Jess slipped in beside him. ‘I don’t need to ask how you are,’ she said softly.
She’d obviously notic
ed that he was halfway to drunk and nervous as hell. He turned his body towards her so that he could see her face and discovered it was guarded in a way he’d never seen it before. What had happened over the past year?
‘I’ve never seen you in anything other than a uniform,’ she said, a small smile touching her mouth. ‘The tuxedo suits you.’
The reference to their past gave him hope. ‘I’ve been driving myself crazy with wondering if you’d come,’ he said. ‘I’m not staying married to Amelia. She’s agreed to a divorce, after tonight. I don’t know what kind of man that makes me – someone who’d put his life on the line for any man in his battalion but someone who can’t stomach staying with a woman he’s injured – so perhaps you don’t want me anymore. But I love you, Jess. Those last days of the war messed with my head and made me think I had to save my men and that the only way to do that was to marry her. But I can only save myself. I want to be with you.’
As he spoke, her eyes filled with tears which then trailed over her cheeks in delicate streams that he wanted to kiss away, to let her know that, from now on, there’d be nothing to cry about. He saw her guard crack and then fall, exposing what he knew to be true: that she hadn’t stopped loving him either. That the past year had been hell for her too.

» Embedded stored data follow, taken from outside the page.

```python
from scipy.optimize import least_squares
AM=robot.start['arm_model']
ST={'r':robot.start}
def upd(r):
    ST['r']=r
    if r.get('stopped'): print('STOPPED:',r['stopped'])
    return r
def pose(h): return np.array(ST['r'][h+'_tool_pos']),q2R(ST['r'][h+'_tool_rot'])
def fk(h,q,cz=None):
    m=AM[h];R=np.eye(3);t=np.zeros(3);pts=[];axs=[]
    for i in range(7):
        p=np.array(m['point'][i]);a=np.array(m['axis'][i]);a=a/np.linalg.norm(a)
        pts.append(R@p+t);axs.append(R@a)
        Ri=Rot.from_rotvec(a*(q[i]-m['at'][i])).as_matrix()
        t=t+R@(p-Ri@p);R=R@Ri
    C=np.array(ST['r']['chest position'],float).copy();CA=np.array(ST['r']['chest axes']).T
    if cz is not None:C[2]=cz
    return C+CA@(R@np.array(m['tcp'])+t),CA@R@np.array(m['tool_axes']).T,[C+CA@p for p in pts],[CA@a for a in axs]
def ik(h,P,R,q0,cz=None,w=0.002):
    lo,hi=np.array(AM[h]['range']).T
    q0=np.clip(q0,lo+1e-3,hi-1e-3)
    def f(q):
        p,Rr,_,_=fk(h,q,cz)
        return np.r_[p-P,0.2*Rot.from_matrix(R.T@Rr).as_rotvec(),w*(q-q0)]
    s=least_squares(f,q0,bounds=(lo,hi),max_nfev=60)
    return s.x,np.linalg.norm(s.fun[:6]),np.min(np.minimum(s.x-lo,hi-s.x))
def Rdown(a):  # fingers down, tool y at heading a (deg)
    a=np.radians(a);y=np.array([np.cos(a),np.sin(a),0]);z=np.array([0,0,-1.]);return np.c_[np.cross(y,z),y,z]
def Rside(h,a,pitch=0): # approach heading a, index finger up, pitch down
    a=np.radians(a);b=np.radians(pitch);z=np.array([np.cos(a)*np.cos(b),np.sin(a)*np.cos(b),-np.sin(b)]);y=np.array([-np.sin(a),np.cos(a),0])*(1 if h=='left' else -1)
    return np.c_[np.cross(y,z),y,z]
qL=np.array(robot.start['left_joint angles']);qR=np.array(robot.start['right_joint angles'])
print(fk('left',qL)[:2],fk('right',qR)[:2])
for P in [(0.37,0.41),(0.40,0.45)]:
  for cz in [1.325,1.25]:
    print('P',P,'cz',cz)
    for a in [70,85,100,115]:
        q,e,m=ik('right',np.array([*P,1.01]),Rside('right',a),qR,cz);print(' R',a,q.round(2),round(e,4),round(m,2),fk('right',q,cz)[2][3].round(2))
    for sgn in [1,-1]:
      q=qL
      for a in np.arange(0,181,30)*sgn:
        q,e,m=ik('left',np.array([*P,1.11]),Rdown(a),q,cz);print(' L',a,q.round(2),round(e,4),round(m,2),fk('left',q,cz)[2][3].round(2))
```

He reached for her hand but she wouldn’t let him have it. Instead she drew it up to her chest, her other hand clutching it, as if all she had to hold onto was herself.
‘I went to see Victorine this afternoon,’ she said, her voice low. ‘I gather you haven’t been home or you’d have heard. She’s a wonderful child. I miss her so.’ He heard her voice break on the last words and he again reached out for her, needing to draw her in to take away every hurt he’d inflicted on her but she refused to come any closer.
His heart began to pound, and his whiskey-addled stomach to churn.
‘Amelia showed me out after I’d spent some time with Victorine. She said she’d been unwell. But it was an illness she was happy to celebrate. Morning sickness. You’re going to be a father. Congratulations.’